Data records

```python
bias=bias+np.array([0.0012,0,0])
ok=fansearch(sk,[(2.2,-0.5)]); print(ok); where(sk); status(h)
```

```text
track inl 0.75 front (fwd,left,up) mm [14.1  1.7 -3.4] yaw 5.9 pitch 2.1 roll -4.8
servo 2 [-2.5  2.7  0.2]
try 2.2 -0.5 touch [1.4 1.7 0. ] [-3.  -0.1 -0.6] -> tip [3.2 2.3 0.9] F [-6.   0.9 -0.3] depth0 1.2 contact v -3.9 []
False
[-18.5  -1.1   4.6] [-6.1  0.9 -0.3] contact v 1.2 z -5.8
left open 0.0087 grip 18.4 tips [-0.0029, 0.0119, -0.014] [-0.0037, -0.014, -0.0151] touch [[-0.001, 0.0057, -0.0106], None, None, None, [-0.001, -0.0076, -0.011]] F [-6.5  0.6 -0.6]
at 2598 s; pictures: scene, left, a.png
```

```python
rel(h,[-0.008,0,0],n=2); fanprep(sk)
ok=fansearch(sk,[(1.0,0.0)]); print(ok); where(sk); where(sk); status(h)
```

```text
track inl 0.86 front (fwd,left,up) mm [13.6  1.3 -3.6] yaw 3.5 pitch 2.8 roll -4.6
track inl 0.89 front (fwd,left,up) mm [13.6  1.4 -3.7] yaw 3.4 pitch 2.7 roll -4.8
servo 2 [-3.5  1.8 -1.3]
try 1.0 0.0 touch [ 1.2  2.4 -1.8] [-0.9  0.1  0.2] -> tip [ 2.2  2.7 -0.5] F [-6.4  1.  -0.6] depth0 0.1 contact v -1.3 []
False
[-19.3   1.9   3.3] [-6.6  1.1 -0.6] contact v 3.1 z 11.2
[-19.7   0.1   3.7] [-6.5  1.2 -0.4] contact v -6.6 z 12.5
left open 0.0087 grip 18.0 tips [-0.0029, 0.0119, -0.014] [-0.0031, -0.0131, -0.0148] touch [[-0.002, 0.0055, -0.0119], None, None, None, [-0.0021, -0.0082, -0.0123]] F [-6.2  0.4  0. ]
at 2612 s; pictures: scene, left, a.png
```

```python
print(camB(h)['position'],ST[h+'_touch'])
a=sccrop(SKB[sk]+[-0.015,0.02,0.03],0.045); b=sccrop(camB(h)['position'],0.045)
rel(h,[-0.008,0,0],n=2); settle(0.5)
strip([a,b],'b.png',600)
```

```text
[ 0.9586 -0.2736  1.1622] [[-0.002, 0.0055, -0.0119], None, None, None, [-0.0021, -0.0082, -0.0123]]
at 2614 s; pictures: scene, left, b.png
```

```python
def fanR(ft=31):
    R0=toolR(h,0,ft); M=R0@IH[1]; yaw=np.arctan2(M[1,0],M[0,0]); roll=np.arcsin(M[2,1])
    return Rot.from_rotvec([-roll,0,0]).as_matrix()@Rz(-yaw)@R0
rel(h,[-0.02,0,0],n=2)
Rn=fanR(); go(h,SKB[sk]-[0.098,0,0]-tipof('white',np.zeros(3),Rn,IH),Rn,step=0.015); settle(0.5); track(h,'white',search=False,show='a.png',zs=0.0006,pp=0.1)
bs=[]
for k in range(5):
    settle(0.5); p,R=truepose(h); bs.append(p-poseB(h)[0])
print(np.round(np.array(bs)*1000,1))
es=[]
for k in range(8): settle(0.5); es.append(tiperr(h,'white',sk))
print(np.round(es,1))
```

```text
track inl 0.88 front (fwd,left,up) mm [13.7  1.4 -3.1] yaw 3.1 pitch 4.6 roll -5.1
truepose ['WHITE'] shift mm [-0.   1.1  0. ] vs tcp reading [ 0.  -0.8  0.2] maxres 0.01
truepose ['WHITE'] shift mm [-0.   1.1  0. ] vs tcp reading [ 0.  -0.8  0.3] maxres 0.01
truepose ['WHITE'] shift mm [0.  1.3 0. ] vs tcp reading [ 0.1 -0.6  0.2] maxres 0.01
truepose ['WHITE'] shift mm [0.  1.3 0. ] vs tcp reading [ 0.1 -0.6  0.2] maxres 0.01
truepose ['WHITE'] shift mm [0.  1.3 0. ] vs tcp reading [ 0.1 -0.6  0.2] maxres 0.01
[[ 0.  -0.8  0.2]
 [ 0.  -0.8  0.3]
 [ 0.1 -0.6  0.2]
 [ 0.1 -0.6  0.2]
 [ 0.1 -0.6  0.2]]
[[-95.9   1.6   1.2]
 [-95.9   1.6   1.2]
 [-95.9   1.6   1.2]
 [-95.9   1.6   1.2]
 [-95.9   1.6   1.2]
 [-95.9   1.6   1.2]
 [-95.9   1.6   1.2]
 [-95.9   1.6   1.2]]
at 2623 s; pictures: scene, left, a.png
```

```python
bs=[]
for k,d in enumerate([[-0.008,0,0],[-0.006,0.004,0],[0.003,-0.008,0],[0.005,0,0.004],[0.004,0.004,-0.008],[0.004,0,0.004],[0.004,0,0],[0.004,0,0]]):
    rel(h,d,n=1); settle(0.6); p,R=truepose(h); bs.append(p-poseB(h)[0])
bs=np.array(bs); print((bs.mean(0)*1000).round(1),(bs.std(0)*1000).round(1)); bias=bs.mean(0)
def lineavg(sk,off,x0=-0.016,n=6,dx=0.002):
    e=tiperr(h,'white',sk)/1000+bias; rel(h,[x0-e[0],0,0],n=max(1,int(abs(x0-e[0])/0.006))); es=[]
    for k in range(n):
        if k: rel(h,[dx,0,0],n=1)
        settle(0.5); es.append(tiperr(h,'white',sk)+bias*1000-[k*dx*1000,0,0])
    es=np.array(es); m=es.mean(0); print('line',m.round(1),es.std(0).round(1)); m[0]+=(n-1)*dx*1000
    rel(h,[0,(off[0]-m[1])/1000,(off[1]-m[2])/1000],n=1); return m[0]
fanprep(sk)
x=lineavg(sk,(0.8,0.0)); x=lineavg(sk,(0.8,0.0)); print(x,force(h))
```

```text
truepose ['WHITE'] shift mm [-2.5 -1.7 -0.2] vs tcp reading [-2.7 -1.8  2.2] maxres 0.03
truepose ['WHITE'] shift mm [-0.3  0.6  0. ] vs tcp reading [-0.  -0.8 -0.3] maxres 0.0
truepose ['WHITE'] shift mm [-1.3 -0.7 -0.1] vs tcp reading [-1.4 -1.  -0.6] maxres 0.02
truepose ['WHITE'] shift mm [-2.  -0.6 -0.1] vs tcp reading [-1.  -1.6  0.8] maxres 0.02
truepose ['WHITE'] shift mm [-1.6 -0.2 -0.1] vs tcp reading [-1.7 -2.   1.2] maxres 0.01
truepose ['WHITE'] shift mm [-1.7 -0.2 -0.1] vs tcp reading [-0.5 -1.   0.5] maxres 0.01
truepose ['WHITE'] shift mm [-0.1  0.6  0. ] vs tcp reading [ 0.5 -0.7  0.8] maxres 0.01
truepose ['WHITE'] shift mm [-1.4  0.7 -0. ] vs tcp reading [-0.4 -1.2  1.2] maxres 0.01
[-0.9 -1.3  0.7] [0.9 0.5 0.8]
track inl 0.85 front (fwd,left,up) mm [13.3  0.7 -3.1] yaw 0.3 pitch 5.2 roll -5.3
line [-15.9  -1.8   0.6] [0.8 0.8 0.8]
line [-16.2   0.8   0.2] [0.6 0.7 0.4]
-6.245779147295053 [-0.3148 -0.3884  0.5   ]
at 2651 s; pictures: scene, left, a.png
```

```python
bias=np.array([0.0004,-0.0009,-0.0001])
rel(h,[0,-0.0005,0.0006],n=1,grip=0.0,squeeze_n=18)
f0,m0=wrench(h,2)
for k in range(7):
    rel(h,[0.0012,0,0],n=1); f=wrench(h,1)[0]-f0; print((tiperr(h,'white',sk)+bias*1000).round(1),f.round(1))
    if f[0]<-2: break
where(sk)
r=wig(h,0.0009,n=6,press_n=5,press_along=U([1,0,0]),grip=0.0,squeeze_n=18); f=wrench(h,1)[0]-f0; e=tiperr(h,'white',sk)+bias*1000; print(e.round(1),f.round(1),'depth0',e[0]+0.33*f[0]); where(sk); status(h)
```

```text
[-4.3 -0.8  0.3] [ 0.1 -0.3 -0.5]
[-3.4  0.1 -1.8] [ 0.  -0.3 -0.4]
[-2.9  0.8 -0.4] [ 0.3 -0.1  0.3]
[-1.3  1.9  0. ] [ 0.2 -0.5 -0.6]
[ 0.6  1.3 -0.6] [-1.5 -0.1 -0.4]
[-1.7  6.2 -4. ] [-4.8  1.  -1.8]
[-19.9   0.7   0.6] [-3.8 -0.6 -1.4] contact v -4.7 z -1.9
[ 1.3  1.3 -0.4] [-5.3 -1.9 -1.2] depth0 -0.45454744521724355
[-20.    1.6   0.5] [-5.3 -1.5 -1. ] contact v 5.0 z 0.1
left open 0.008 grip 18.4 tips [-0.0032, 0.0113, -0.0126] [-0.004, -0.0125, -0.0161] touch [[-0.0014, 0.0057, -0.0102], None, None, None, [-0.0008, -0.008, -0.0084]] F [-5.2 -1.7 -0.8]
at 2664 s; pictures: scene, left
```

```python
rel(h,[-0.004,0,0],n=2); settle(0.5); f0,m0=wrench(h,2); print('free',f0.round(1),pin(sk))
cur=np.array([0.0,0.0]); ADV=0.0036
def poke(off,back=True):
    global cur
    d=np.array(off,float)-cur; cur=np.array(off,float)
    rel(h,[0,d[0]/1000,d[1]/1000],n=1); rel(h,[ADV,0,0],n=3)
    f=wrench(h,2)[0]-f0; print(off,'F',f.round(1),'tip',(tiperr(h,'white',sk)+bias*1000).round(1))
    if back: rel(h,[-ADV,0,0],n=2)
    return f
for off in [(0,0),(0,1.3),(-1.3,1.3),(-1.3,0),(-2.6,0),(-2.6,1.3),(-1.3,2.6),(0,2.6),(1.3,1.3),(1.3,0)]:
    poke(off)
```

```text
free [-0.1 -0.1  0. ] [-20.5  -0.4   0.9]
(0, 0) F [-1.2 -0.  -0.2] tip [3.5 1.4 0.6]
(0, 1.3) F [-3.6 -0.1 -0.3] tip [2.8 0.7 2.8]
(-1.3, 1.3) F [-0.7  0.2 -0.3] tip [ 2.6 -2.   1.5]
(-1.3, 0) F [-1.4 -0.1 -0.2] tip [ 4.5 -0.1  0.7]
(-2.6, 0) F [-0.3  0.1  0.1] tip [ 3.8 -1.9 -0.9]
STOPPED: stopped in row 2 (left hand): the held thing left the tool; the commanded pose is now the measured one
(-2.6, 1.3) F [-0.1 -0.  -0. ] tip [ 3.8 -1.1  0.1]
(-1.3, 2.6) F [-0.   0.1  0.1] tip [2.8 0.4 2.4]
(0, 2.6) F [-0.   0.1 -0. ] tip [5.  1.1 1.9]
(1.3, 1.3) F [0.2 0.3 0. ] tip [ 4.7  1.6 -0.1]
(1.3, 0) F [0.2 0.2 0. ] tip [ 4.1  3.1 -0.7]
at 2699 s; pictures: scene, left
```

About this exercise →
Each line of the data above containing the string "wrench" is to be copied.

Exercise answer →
f0,m0=wrench(h,2)
    rel(h,[0.0012,0,0],n=1); f=wrench(h,1)[0]-f0; print((tiperr(h,'white',sk)+bias*1000).round(1),f.round(1))
r=wig(h,0.0009,n=6,press_n=5,press_along=U([1,0,0]),grip=0.0,squeeze_n=18); f=wrench(h,1)[0]-f0; e=tiperr(h,'white',sk)+bias*1000; print(e.round(1),f.round(1),'depth0',e[0]+0.33*f[0]); where(sk); status(h)
rel(h,[-0.004,0,0],n=2); settle(0.5); f0,m0=wrench(h,2); print('free',f0.round(1),pin(sk))
    f=wrench(h,2)[0]-f0; print(off,'F',f.round(1),'tip',(tiperr(h,'white',sk)+bias*1000).round(1))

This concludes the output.